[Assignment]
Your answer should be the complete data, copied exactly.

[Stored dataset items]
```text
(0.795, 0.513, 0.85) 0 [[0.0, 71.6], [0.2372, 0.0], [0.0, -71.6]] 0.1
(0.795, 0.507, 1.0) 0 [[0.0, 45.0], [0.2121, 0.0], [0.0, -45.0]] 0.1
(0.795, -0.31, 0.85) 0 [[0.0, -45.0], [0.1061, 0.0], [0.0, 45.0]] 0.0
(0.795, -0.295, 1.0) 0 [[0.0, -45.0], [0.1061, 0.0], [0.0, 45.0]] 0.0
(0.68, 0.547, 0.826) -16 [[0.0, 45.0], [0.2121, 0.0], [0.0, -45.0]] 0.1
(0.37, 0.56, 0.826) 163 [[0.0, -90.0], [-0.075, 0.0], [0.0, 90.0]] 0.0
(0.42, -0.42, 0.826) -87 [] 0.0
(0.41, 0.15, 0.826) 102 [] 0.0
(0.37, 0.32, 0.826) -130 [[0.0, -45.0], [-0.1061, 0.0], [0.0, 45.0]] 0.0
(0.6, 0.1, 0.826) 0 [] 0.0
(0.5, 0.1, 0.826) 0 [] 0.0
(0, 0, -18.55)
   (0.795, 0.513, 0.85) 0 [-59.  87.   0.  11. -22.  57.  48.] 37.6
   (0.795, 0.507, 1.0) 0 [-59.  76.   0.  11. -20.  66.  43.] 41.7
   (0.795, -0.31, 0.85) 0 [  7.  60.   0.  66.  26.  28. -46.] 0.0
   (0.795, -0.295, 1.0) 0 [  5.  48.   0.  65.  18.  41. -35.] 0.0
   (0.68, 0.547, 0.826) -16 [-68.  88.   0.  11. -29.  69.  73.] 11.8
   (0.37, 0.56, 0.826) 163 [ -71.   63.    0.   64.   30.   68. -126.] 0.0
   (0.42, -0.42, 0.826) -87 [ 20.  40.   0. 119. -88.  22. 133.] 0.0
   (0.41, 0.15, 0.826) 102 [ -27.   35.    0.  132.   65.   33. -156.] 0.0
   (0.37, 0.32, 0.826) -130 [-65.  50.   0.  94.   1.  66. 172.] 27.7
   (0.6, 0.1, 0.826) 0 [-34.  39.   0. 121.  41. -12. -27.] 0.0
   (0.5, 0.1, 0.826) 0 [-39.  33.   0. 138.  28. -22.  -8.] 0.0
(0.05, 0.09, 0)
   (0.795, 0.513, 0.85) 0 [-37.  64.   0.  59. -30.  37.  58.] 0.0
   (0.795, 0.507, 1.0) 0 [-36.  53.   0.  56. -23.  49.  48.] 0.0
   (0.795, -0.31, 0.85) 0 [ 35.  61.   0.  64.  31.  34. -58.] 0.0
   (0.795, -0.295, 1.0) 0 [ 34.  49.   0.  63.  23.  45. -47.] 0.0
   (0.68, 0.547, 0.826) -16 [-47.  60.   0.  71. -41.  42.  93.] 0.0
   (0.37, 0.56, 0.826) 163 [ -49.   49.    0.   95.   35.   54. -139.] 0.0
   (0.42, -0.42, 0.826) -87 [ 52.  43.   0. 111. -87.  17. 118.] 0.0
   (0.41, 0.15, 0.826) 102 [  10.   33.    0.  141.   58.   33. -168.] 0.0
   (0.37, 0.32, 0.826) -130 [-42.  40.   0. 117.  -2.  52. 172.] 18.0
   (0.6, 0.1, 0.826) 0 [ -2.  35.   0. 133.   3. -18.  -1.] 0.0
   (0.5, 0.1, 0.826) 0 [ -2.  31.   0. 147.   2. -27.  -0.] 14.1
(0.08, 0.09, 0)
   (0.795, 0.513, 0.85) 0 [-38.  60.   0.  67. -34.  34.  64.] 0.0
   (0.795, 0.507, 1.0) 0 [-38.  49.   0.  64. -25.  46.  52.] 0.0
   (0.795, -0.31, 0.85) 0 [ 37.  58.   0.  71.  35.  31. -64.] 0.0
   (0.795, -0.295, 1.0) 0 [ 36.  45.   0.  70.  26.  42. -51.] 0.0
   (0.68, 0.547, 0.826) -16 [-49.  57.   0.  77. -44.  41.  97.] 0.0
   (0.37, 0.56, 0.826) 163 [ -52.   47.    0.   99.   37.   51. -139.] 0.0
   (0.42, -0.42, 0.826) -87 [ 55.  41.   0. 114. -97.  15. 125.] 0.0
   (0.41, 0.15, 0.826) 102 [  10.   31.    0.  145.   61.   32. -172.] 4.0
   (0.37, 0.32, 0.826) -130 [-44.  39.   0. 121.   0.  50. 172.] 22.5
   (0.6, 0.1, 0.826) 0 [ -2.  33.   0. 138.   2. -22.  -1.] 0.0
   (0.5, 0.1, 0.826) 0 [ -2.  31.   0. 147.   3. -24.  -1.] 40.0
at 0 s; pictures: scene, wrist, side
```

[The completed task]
```text
(0.795, 0.513, 0.85) 0 [[0.0, 71.6], [0.2372, 0.0], [0.0, -71.6]] 0.1
(0.795, 0.507, 1.0) 0 [[0.0, 45.0], [0.2121, 0.0], [0.0, -45.0]] 0.1
(0.795, -0.31, 0.85) 0 [[0.0, -45.0], [0.1061, 0.0], [0.0, 45.0]] 0.0
(0.795, -0.295, 1.0) 0 [[0.0, -45.0], [0.1061, 0.0], [0.0, 45.0]] 0.0
(0.68, 0.547, 0.826) -16 [[0.0, 45.0], [0.2121, 0.0], [0.0, -45.0]] 0.1
(0.37, 0.56, 0.826) 163 [[0.0, -90.0], [-0.075, 0.0], [0.0, 90.0]] 0.0
(0.42, -0.42, 0.826) -87 [] 0.0
(0.41, 0.15, 0.826) 102 [] 0.0
(0.37, 0.32, 0.826) -130 [[0.0, -45.0], [-0.1061, 0.0], [0.0, 45.0]] 0.0
(0.6, 0.1, 0.826) 0 [] 0.0
(0.5, 0.1, 0.826) 0 [] 0.0
(0, 0, -18.55)
   (0.795, 0.513, 0.85) 0 [-59.  87.   0.  11. -22.  57.  48.] 37.6
   (0.795, 0.507, 1.0) 0 [-59.  76.   0.  11. -20.  66.  43.] 41.7
   (0.795, -0.31, 0.85) 0 [  7.  60.   0.  66.  26.  28. -46.] 0.0
   (0.795, -0.295, 1.0) 0 [  5.  48.   0.  65.  18.  41. -35.] 0.0
   (0.68, 0.547, 0.826) -16 [-68.  88.   0.  11. -29.  69.  73.] 11.8
   (0.37, 0.56, 0.826) 163 [ -71.   63.    0.   64.   30.   68. -126.] 0.0
   (0.42, -0.42, 0.826) -87 [ 20.  40.   0. 119. -88.  22. 133.] 0.0
   (0.41, 0.15, 0.826) 102 [ -27.   35.    0.  132.   65.   33. -156.] 0.0
   (0.37, 0.32, 0.826) -130 [-65.  50.   0.  94.   1.  66. 172.] 27.7
   (0.6, 0.1, 0.826) 0 [-34.  39.   0. 121.  41. -12. -27.] 0.0
   (0.5, 0.1, 0.826) 0 [-39.  33.   0. 138.  28. -22.  -8.] 0.0
(0.05, 0.09, 0)
   (0.795, 0.513, 0.85) 0 [-37.  64.   0.  59. -30.  37.  58.] 0.0
   (0.795, 0.507, 1.0) 0 [-36.  53.   0.  56. -23.  49.  48.] 0.0
   (0.795, -0.31, 0.85) 0 [ 35.  61.   0.  64.  31.  34. -58.] 0.0
   (0.795, -0.295, 1.0) 0 [ 34.  49.   0.  63.  23.  45. -47.] 0.0
   (0.68, 0.547, 0.826) -16 [-47.  60.   0.  71. -41.  42.  93.] 0.0
   (0.37, 0.56, 0.826) 163 [ -49.   49.    0.   95.   35.   54. -139.] 0.0
   (0.42, -0.42, 0.826) -87 [ 52.  43.   0. 111. -87.  17. 118.] 0.0
   (0.41, 0.15, 0.826) 102 [  10.   33.    0.  141.   58.   33. -168.] 0.0
   (0.37, 0.32, 0.826) -130 [-42.  40.   0. 117.  -2.  52. 172.] 18.0
   (0.6, 0.1, 0.826) 0 [ -2.  35.   0. 133.   3. -18.  -1.] 0.0
   (0.5, 0.1, 0.826) 0 [ -2.  31.   0. 147.   2. -27.  -0.] 14.1
(0.08, 0.09, 0)
   (0.795, 0.513, 0.85) 0 [-38.  60.   0.  67. -34.  34.  64.] 0.0
   (0.795, 0.507, 1.0) 0 [-38.  49.   0.  64. -25.  46.  52.] 0.0
   (0.795, -0.31, 0.85) 0 [ 37.  58.   0.  71.  35.  31. -64.] 0.0
   (0.795, -0.295, 1.0) 0 [ 36.  45.   0.  70.  26.  42. -51.] 0.0
   (0.68, 0.547, 0.826) -16 [-49.  57.   0.  77. -44.  41.  97.] 0.0
   (0.37, 0.56, 0.826) 163 [ -52.   47.    0.   99.   37.   51. -139.] 0.0
   (0.42, -0.42, 0.826) -87 [ 55.  41.   0. 114. -97.  15. 125.] 0.0
   (0.41, 0.15, 0.826) 102 [  10.   31.    0.  145.   61.   32. -172.] 4.0
   (0.37, 0.32, 0.826) -130 [-44.  39.   0. 121.   0.  50. 172.] 22.5
   (0.6, 0.1, 0.826) 0 [ -2.  33.   0. 138.   2. -22.  -1.] 0.0
   (0.5, 0.1, 0.826) 0 [ -2.  31.   0. 147.   3. -24.  -1.] 40.0
at 0 s; pictures: scene, wrist, side
```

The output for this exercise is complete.